И они с Розеанной занялись любовью, а потом он пошел на Сент-Маркс-плейс, и застал там Нормана и Линка, сидевших на ступенях здания. Шаббат торопился домой, чтобы смыть с себя запах Рози прежде, чем Никки вернется домой. Однажды ночью, когда Никки думала, что Шаббат спит, она приподняла одеяло и начала принюхиваться, и он сообразил, что совсем забыл о том, что Рози приходила во время перерыва на ланч, и лег в постель, вымыв лицо и больше ничего. Это было всего неделю назад.
Норман рассказал ему, что случилось, а Линк просто сидел на ступенях, спрятав лицо в ладонях. Никки играла без дублерши, так что, несмотря на то что все билеты были проданы, как и на другие представления со дня открытия театра, спектакль пришлось отменить, деньги вернуть, зрители разошлись по домам. И никто не мог найти Шаббата, чтобы сообщить ему. Продюсеры ждали его на пороге больше часа. Линк, убитый горем, умоляюще спросил Шаббата, не знает ли он, где Никки. Шаббат заверил его, что как только Никки успокоится и справится с тем, что вывело ее из равновесия, она позвонит и вернется. Он не волновался. Никки иногда вела себя странно, очень странно. Они даже не знали, насколько странно она иногда себя вела. «Просто одна из ее странностей».
Но поднявшись наверх, друзья заставили Шаббата вызвать полицию.
* * *
Стоило ему пробыть в Нью-Йорке больше пяти минут, как его снова начал терзать вопрос «почему?». Он едва сдерживался, чтобы не пнуть ногой в грязном (кладбищенская слякоть) ботинке и не разбудить, одного за другим, этих спящих, заваленных лохмотьями, чтобы удостовериться, что среди них нет белой женщины, которая когда-то была его женой, – сдержанной, воспитанной, яркой, трепетной, неземной, переменчивой, гипнотической Никки, сложной и загадочной личности, оставившей в его душе неизгладимый след, женщины, которая лучше умела притвориться кем бы то ни было, чем просто быть кем бы то ни было, которая цеплялась за свою эмоциональную девственность до самого своего исчезновения; женщины, постоянно пронизанной токами страха, даже если поблизости не было никаких несчастий и опасностей, женщины, на которой он женился, когда ей было всего-навсего двадцать два года, восхищаясь ее даром, такой для нее естественной способностью к перевоплощению, умением творить новую реальность из старой, из той, о которой она ничего не знала, женщины, которая всегда придавала любому чужому высказыванию глубокий, непереносимый, оскорбительный смысл, которая никогда не чувствовала себя уютно вне своей сказки, юной девушки, игравшей в театре зрелых женщин… одной из которых она, возможно, стала бы, не появись в ее жизни Шаббат. Что с ней случилось? И почему?

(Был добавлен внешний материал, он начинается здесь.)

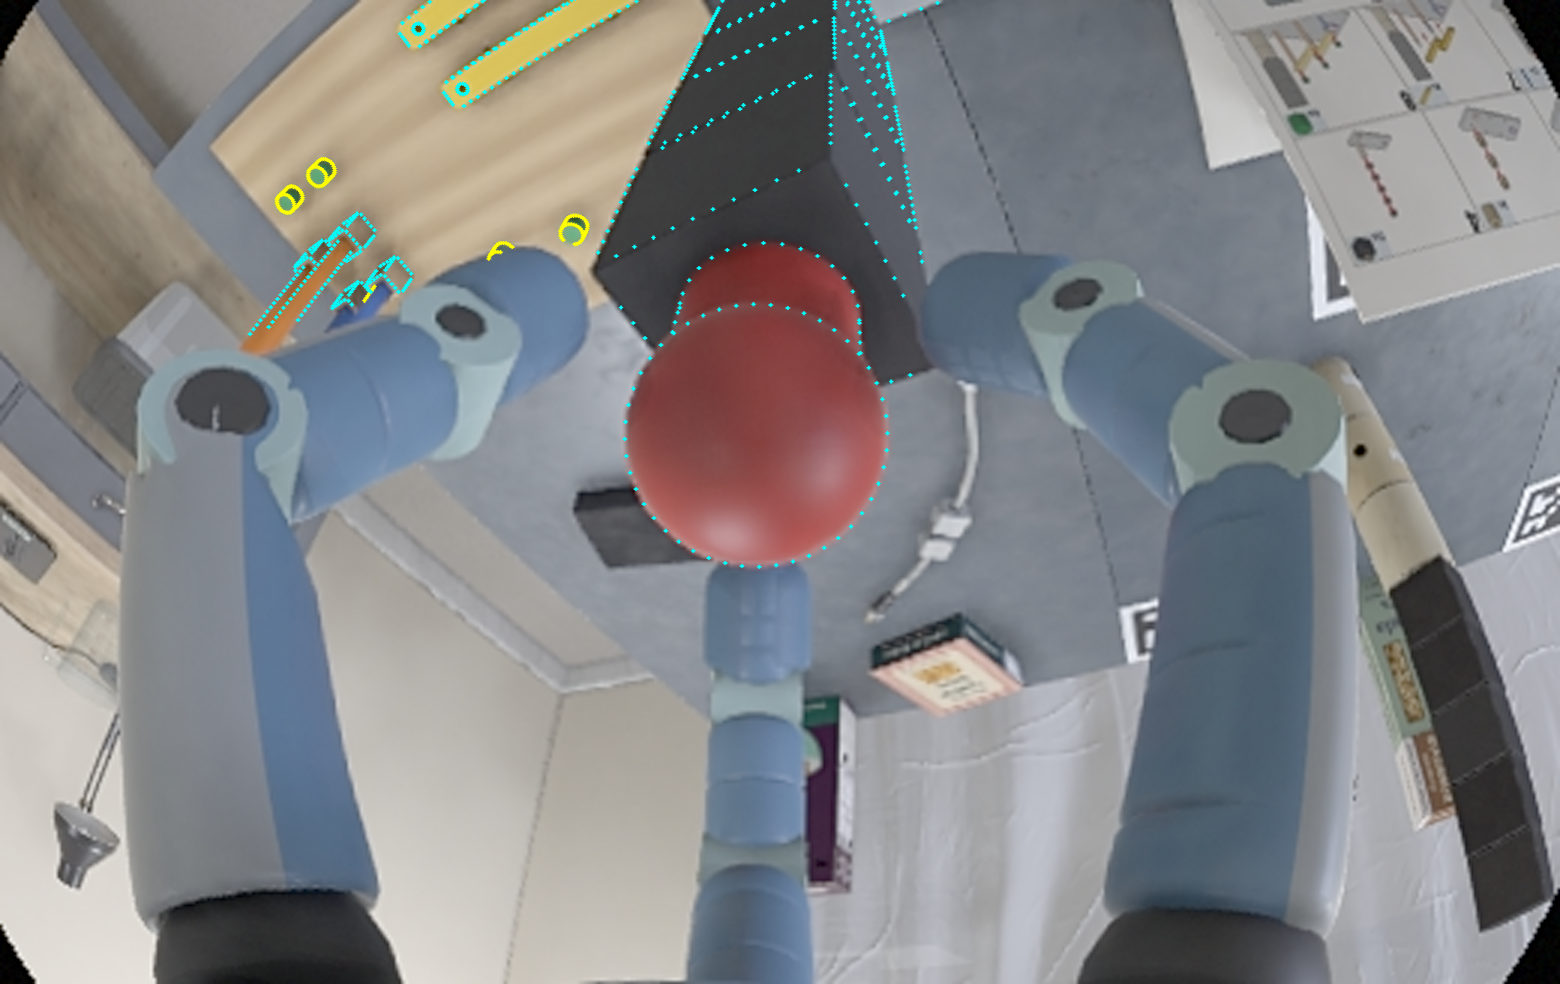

12 апреля 1994 года все еще не было убедительных доказательств ее смерти, и хотя мы испытываем сильную потребность похоронить своих мертвых, сначала надо все-таки убедиться, что человек действительно мертв. Может быть, она вернулась в Кливленд? В Лондон? Или в Салоники, чтобы притвориться там своей матерью? Но у нее с собой не было ни паспорта, ни денег. От него ли она убежала или от всего на свете? А может, потому убежала, что осознала себя актрисой, потому, что стало предельно ясно, что ей не миновать выдающейся актерской карьеры? Это заранее пугало ее – все, связанное с такого рода успехом. В мае ей исполнилось бы пятьдесят семь. Он всегда помнил ее день рождения и дату ее исчезновения. Как она сейчас выглядит? Как ее мать до формальдегида или как она же – после? Она уже пережила свою мать на двенадцать лет – если, конечно, пережила 7 ноября 1964 года, день своего исчезновения.
Как сейчас выглядел бы Морти, если бы он успел выпрыгнуть из того самолета в 1944 году? Как сейчас выглядит Дренка? Если откопать ее, можно ли будет сказать, что это женщина, что это самая женственная из женщин? Смог бы он трахнуть ее мертвую? Почему бы и нет?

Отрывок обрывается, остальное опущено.